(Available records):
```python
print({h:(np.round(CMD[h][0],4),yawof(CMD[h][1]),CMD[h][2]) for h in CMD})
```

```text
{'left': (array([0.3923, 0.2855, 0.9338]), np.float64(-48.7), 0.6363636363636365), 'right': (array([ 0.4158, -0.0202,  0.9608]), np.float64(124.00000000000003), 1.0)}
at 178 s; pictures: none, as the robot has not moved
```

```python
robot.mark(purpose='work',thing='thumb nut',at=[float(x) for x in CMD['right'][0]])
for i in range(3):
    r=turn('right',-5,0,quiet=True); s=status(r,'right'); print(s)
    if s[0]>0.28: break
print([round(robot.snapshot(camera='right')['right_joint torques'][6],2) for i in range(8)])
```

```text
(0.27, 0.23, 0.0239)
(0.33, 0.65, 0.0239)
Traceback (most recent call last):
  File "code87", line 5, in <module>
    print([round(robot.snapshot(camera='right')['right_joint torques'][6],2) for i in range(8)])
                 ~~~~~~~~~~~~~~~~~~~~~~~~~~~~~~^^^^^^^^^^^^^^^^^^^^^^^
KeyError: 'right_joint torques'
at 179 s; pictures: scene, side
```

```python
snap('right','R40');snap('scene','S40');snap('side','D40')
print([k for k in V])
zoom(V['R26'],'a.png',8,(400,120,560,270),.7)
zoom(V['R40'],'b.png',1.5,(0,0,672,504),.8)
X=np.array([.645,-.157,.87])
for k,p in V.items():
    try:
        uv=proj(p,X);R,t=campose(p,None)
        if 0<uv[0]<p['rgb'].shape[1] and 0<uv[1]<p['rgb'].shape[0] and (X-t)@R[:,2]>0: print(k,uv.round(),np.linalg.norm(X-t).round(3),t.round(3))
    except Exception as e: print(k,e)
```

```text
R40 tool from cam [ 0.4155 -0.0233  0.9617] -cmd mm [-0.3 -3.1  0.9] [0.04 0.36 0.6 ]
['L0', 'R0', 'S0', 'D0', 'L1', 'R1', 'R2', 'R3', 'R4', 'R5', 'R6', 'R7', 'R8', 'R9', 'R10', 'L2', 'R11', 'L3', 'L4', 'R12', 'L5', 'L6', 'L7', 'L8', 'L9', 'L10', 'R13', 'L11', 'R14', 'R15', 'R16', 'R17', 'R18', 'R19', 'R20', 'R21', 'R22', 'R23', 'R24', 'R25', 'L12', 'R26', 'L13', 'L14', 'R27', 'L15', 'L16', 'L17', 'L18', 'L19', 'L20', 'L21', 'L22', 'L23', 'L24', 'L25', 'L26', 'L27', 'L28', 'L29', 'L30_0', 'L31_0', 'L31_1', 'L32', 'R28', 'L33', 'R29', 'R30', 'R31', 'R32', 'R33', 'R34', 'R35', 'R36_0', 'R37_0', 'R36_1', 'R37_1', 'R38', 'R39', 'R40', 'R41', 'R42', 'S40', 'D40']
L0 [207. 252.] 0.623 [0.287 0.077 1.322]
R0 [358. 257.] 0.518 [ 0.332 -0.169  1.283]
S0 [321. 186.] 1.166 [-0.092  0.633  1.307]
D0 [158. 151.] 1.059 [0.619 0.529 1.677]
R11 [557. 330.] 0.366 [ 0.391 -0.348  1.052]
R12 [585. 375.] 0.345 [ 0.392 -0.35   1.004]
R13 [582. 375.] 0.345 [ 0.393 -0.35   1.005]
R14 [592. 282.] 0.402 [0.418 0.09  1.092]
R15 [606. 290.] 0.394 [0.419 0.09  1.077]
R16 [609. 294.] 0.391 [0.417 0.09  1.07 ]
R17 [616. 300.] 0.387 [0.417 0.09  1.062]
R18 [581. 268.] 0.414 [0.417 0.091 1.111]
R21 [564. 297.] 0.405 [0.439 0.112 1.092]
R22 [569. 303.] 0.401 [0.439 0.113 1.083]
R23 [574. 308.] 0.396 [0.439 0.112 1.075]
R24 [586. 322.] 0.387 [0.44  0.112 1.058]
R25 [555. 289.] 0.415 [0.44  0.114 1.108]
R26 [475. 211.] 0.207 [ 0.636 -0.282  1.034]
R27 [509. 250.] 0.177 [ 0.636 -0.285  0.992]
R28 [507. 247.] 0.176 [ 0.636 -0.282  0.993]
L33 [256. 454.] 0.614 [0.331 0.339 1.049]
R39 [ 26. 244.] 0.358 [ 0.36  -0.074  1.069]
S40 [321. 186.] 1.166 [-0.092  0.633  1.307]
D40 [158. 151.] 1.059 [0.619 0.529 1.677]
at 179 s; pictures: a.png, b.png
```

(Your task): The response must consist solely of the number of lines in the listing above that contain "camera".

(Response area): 2